Question

At very high frequencies, the effective impedance of the given circuit will be ________ \(\Omega\). 

Hint:

High frequency: Inductor = Cut wire, Capacitor = Plain wire.
Low frequency (DC): Inductor = Plain wire, Capacitor = Cut wire.

Answer 1

Correct Answer: 2

Step 1: Understanding the Concept:
The reactance of a capacitor is \( X_C = \frac{1}{\omega C} \) and the reactance of an inductor is \( X_L = \omega L \).
At very high frequencies (\( \omega \to \infty \)):
1. \( X_C \to 0 \Omega \) (Capacitor acts as a short circuit/wire).
2. \( X_L \to \infty \Omega \) (Inductor acts as an open circuit/broken wire).
Step 2: Detailed Explanation:
Let's analyze the branches:
- Top-left branch: \( 1 \Omega \) resistor in series with a capacitor. Capacitor becomes a short. Impedance = \( 1 \Omega \).
- Bottom-left branch: \( 1 \Omega \) resistor in series with a 20 H inductor. Inductor becomes an open circuit. This branch is disconnected.
- Mid horizontal branch: Capacitor becomes a short.
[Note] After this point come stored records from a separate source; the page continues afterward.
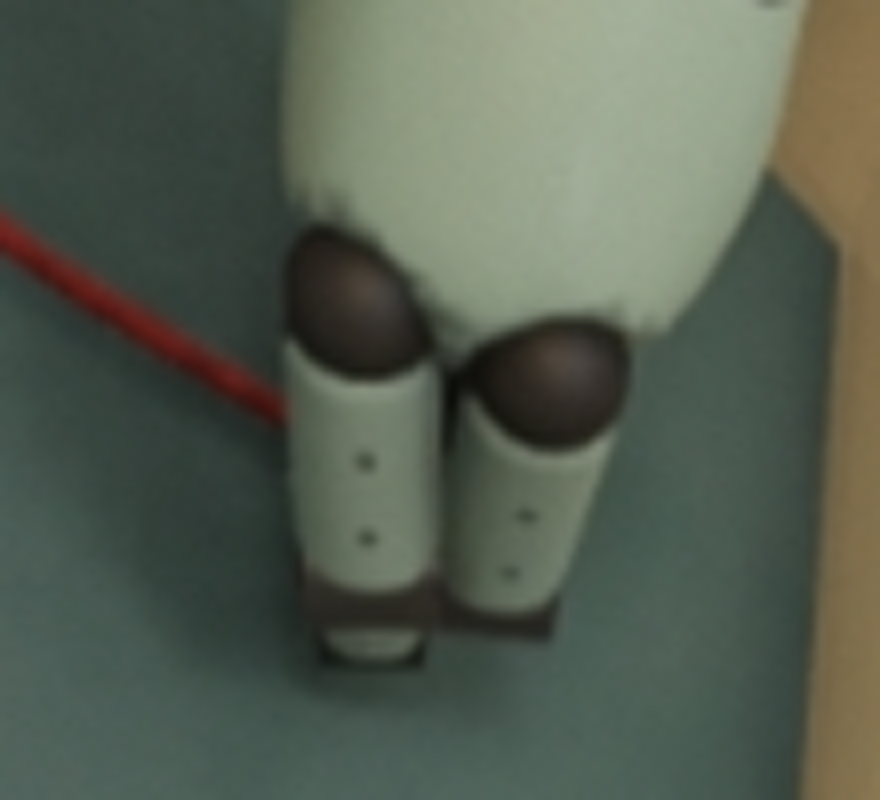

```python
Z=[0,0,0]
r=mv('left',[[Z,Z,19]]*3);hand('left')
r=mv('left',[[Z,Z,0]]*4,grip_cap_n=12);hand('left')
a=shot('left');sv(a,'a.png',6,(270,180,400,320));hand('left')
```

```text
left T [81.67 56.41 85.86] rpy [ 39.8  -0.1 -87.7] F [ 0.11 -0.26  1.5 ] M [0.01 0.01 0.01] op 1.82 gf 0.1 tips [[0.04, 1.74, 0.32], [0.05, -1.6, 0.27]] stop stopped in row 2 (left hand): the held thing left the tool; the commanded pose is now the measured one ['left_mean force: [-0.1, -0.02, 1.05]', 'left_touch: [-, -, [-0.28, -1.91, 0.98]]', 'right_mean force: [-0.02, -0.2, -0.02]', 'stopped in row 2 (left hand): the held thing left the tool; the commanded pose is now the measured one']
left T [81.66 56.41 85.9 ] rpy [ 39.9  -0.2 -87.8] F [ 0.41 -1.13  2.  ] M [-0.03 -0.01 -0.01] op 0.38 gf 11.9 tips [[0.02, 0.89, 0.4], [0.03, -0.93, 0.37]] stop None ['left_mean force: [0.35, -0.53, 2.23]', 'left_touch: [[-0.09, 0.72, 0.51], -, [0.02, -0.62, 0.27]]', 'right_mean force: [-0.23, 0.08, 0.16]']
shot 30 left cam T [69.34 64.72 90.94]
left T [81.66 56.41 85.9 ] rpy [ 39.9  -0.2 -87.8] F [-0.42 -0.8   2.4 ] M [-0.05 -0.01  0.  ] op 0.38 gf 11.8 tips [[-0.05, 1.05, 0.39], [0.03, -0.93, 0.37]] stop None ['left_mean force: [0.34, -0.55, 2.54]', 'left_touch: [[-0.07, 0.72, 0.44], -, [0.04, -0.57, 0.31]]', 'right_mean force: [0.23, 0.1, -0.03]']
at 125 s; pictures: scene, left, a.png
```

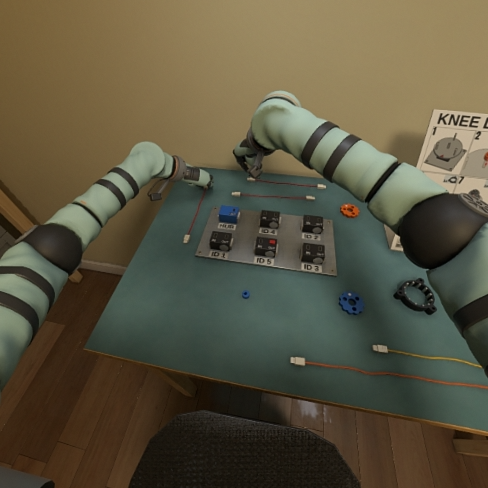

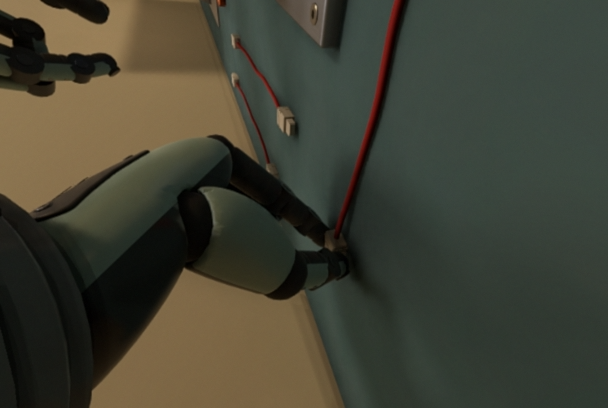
This connects the left and right sections.
- Top-right branch: \( 2 \Omega \) resistor with a capacitor in series. Capacitor is a short. Impedance = \( 2 \Omega \).
- Bottom-right branch: \( 2 \Omega \) resistor with a capacitor in series. Capacitor is a short. Impedance = \( 2 \Omega \).
The right section consists of two \( 2 \Omega \) resistors in parallel (due to the shorts). Equivalent right section = \( \frac{2 \times 2}{2 + 2} = 1 \Omega \).
Total impedance = Left section (\( 1 \Omega \)) + Right section (\( 1 \Omega \)) = \( 2 \Omega \).
Step 4: Final Answer:
The effective impedance is 2 \(\Omega\).